Questi uomini furono definiti, per la prima volta da Gorge Clemanceau, con l'appellativo di "intellettuali": aspettativa e speranza erano che con l'impegno di questi uomini si delineasse una forza indipendente dagli schieramenti consolidati, neutra e al servizio dell'intera società.
Le cose, non sempre sono andate in questo modo, e intellettuali al servizio di regimi, o prostituiti avidi solo di fama e di denaro, sono esistiti ed esistono.
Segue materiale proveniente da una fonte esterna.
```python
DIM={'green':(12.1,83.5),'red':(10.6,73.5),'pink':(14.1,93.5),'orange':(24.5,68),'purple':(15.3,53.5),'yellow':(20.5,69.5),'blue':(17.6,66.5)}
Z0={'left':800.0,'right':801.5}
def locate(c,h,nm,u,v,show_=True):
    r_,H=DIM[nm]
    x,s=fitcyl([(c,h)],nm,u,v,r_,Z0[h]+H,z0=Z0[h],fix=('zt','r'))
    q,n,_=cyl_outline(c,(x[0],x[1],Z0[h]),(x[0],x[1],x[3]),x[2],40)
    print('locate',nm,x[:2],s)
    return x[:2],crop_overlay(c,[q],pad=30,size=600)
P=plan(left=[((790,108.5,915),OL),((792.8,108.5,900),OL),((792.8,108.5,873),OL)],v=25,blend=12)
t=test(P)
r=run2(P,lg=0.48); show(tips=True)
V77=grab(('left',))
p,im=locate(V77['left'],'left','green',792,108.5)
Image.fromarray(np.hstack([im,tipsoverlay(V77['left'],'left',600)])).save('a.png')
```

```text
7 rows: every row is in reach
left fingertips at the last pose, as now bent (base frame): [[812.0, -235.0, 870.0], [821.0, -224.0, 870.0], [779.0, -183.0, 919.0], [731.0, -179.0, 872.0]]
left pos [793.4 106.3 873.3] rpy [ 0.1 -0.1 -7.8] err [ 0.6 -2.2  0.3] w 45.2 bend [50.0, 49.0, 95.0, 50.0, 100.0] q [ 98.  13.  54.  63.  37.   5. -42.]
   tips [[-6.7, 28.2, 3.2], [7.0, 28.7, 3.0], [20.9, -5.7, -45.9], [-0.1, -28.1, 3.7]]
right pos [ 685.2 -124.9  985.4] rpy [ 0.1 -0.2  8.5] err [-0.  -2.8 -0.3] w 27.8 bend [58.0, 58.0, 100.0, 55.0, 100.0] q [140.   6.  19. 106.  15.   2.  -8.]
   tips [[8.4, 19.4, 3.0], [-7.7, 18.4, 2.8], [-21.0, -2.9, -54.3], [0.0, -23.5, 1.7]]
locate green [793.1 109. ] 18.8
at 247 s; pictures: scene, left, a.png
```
Non si può negare tuttavia, che tra l'intellettuale narciso, scollegato dalla realtà sociale, impegnato unicamente a fare bella mostra di sé, e il sempre presente intellettuale organico, piegato a ideologie costrittive e manipolatrici, co-esista, a fatica ma in maniera inconfutabile, l'intellettuale protagonista del suo pensiero, animale sempre più raro che non accetta limiti alla sua libertà di pensatore, e che rivendica la perfetta autonomia delle sue opinioni da qualsiasi dogma o dottrina chiusa.
Ma questi individui, che si chiamano anche artisti (o così dovrebbero chiamarsi in virtù del loro essere capaci di partecipare e influenzare il clima e il modo di sentire comune), riluttanti, per definizione, al moralismo e a qualsiasi forma di censura, liberi di raccontare con la propria arte, il contemporaneo fatto di bene e di male, di trasformazioni politiche, etiche e sociali, di conflitti ed emozioni, esistono ancora?
E qual potrebbe essere il loro senso, in un tempo in cui si definisce "artista" chiunque, compresi tronisti, attori pornografici e veline?
Lungi dal voler fare del moralismo, nel pieno rispetto di qualsiasi scelta umana o artistica e coscienti che tra avere un'opinione e fornire una verità assolutamente valida ci sia una bella differenza,
l'unica cosa certa è che forse (e magari in buona fede), molti individui si sono calati nel ruolo di "artista" con troppa convinzione e pochi dubbi, ponendosi un gradino sopra gli altri.
L'arte, invece, dovrebbe metterci un gradino più in basso, non più in alto.
Dall'alto infatti, si vede sfocato, mentre per poter percepire il mondo e continuare a parlarne come artisti, occorre essere nel mondo, e spesso con tormento.
Da bambini abbiamo imparato a considerare l'artista come colui che più di tutti merita onori e successo e questo sarà vero fino a quando, a questo MAN, onori e successo saranno indifferenti.